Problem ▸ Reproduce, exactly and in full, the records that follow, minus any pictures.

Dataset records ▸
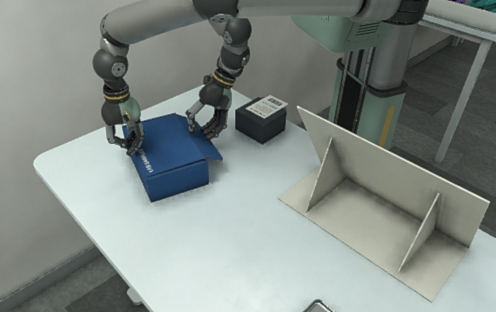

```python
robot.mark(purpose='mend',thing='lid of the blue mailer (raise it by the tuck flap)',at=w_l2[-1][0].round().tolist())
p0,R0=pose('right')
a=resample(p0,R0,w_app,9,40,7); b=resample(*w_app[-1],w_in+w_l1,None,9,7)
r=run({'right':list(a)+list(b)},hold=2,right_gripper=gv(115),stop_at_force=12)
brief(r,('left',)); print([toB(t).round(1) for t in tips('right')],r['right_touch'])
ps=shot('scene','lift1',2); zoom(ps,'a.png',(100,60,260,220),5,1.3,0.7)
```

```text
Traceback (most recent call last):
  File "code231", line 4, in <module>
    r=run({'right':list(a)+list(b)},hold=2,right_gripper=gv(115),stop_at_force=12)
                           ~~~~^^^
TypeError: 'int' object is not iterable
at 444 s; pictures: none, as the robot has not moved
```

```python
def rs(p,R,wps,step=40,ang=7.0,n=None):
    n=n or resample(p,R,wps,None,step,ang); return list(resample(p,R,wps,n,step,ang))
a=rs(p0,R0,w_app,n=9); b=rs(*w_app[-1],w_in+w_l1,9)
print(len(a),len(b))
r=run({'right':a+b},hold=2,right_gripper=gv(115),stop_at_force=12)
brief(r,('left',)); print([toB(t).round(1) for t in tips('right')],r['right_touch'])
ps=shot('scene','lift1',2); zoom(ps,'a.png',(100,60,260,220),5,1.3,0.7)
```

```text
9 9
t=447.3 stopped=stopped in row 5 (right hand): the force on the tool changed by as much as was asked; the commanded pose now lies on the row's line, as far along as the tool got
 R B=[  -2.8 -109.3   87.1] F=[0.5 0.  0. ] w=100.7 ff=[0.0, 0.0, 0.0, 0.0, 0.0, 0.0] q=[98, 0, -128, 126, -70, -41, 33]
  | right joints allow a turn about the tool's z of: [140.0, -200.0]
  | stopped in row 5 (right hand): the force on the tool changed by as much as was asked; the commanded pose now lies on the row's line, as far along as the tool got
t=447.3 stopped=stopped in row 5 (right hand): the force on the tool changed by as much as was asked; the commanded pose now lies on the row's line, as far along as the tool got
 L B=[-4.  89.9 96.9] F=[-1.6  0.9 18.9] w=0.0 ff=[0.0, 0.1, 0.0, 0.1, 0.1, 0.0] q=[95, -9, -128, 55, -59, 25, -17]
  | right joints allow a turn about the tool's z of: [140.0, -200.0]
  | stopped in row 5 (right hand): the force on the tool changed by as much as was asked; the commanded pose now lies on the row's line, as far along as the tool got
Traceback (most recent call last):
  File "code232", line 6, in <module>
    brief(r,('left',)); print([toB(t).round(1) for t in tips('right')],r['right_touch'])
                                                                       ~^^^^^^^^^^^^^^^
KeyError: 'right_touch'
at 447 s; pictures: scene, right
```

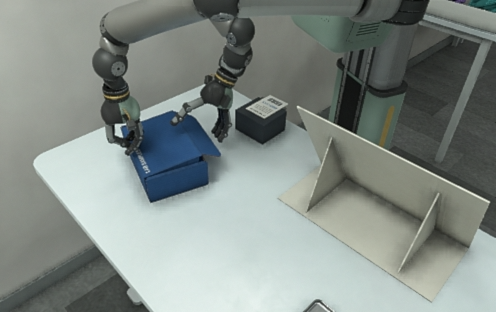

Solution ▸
```python
robot.mark(purpose='mend',thing='lid of the blue mailer (raise it by the tuck flap)',at=w_l2[-1][0].round().tolist())
p0,R0=pose('right')
a=resample(p0,R0,w_app,9,40,7); b=resample(*w_app[-1],w_in+w_l1,None,9,7)
r=run({'right':list(a)+list(b)},hold=2,right_gripper=gv(115),stop_at_force=12)
brief(r,('left',)); print([toB(t).round(1) for t in tips('right')],r['right_touch'])
ps=shot('scene','lift1',2); zoom(ps,'a.png',(100,60,260,220),5,1.3,0.7)
```

```text
Traceback (most recent call last):
  File "code231", line 4, in <module>
    r=run({'right':list(a)+list(b)},hold=2,right_gripper=gv(115),stop_at_force=12)
                           ~~~~^^^
TypeError: 'int' object is not iterable
at 444 s; pictures: none, as the robot has not moved
```

```python
def rs(p,R,wps,step=40,ang=7.0,n=None):
    n=n or resample(p,R,wps,None,step,ang); return list(resample(p,R,wps,n,step,ang))
a=rs(p0,R0,w_app,n=9); b=rs(*w_app[-1],w_in+w_l1,9)
print(len(a),len(b))
r=run({'right':a+b},hold=2,right_gripper=gv(115),stop_at_force=12)
brief(r,('left',)); print([toB(t).round(1) for t in tips('right')],r['right_touch'])
ps=shot('scene','lift1',2); zoom(ps,'a.png',(100,60,260,220),5,1.3,0.7)
```

```text
9 9
t=447.3 stopped=stopped in row 5 (right hand): the force on the tool changed by as much as was asked; the commanded pose now lies on the row's line, as far along as the tool got
 R B=[  -2.8 -109.3   87.1] F=[0.5 0.  0. ] w=100.7 ff=[0.0, 0.0, 0.0, 0.0, 0.0, 0.0] q=[98, 0, -128, 126, -70, -41, 33]
  | right joints allow a turn about the tool's z of: [140.0, -200.0]
  | stopped in row 5 (right hand): the force on the tool changed by as much as was asked; the commanded pose now lies on the row's line, as far along as the tool got
t=447.3 stopped=stopped in row 5 (right hand): the force on the tool changed by as much as was asked; the commanded pose now lies on the row's line, as far along as the tool got
 L B=[-4.  89.9 96.9] F=[-1.6  0.9 18.9] w=0.0 ff=[0.0, 0.1, 0.0, 0.1, 0.1, 0.0] q=[95, -9, -128, 55, -59, 25, -17]
  | right joints allow a turn about the tool's z of: [140.0, -200.0]
  | stopped in row 5 (right hand): the force on the tool changed by as much as was asked; the commanded pose now lies on the row's line, as far along as the tool got
Traceback (most recent call last):
  File "code232", line 6, in <module>
    brief(r,('left',)); print([toB(t).round(1) for t in tips('right')],r['right_touch'])
                                                                       ~^^^^^^^^^^^^^^^
KeyError: 'right_touch'
at 447 s; pictures: scene, right
```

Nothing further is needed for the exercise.